Лишь любовь к Родине выводит М.Цветаеву за пределы индивидуализма-сиротства. Так, в стихотворении "Тоска по Родине" через самые разные факты из жизни лирической героини: одиночество, бездомство, безденежье, унижение, непонимание, — ставится под сомнение само понятие "Родина". Раз она не помогает, не спасает, ничего не меняет в жизни героини, значит, по сути, и не существует. Поэтому Родине противопоставляется как реальная ценность "единоличье чувств", доведенное до крайнего предела: "всяк дом мне чужд, всяк храм мне пуст, И всё — равно, и всё — едино" . Однако, две последние строчки стихотворения, оборванные на полуслове, ломают, взрывают, опровергают логику суждений героини. То есть Родина — не морока, не пустой звук, как утверждалось ранее, и никакие логические доводы, удары судьбы не в состоянии уничтожить любовь к ней.

Следует сказать, что настроения, представления о Родине, выраженные в большей части стихотворения, — это настроения-представления самой Цветаевой в разные периоды ее жизни. В их основе лежат "левые" ценности, которые чаще всего проявлялись так, как в очерке "Кедр" (О книге кн. С.Волконского "Родина").

В нем поэтесса заявляет: "Свое отношение к предмету мы делаем его качеством". Сия точная самохарактеристика проявляется в "Кедре" буквально во всем, начиная с названия. Родина как ценно-стный идеал отсутствует у Цветаевой. Более того, она подменяет ее кедром — одиноко стоящим, возвышающимся над всеми деревом. Родина по воле автора сплющивается до отдельного человека, кото-рый символом ее быть не может. Правда, поэтесса к этому и не стремится, скорее, наоборот: С.Волконский в ее восприятии — абстрактный человек, общечеловек, "человек — вне века, князь вне княжества, человек — без оговорок: че-ло-век" .

С.Волконский, по Цветаевой, олицетворяет духовное избранничество — противовес "мертвому мещанству". Интересно, что к последнему отнесены и "гуща церковная", и единая ей "гуща базарная". В конце концов человек-идеал не случайно рассматривается поэтессой вне русских "культов": Бог, Родина, народ, — ибо, по Цветаевой, "само понятие "общежитие" уже искажение понятия жизнь: человек задуман один, где двое — там ложь". Думается, такое доминирующее понимание личности и Родины отчасти объясняет периодически возникающий просоветский настрой Марины Ивановны.
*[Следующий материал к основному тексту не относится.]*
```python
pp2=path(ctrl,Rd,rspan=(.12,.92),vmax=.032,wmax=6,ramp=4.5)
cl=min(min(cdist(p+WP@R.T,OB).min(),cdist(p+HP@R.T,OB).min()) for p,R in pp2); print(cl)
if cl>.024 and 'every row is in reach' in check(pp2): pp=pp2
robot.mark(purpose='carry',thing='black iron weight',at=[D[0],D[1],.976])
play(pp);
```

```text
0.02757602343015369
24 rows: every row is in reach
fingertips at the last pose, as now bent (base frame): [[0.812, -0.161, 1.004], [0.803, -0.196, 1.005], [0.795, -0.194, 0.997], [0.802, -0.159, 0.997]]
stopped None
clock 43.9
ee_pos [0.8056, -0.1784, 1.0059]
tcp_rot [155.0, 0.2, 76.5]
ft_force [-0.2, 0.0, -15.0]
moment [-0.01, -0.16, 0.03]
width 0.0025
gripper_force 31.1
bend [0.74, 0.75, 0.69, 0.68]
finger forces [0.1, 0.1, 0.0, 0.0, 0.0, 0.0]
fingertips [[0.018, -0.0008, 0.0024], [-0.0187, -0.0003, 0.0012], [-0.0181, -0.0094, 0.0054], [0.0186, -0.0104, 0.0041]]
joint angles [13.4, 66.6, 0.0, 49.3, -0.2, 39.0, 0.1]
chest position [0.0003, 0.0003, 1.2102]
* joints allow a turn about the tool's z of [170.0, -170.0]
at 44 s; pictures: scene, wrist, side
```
В "Стихах к сыну", говоря о России как стране отцов, стране прошлого, и СССР — стране детей, стране настоящего, Цветаева будущее сына связывает не с Францией — заграницей, а Родиной — СССР: "Езжай, мой сын, домой — вперед. — В свой край, в свой век, в свой час — от нас — в Россию — вас, в Россию — масс" . Решая таким образом судьбу сына, поэтесса, осознанно или нет, протягивает СССР руку если не примирения, то признания. Еще более открыто просоветские настроения Марина Ивановна выражает в стихотворении "Челюскинцы". Откликаясь на известные события, она заявляет: "Сегодня — смеюсь! Сегодня — да здравствует Советский Союз!"

В СССР Цветаева возвратилась вместе с сыном в 1939 году, последовав вслед за мужем и дочерью. На Родине жизнь и творчество не сложились: арест С.Эфрона и Ариадны, безденежье, одиночество, невозможность публиковаться, война, которую Марина Ивановна восприняла, по свидетельству Л.Чуковской, как гибель России, как победу мирового зла вообще. Эти и другие внешние обстоятельства и главное — особенности мировоззрения и характера Цветаевой (о чем мы говорили и что точно определила сама поэтесса в письме к Р.Гулю в 1923 году: "Я не люблю земной жизни, никогда и не любила, в особенности — людей" ) определили по сути законо-мерный итоговый поступок — самоубийство.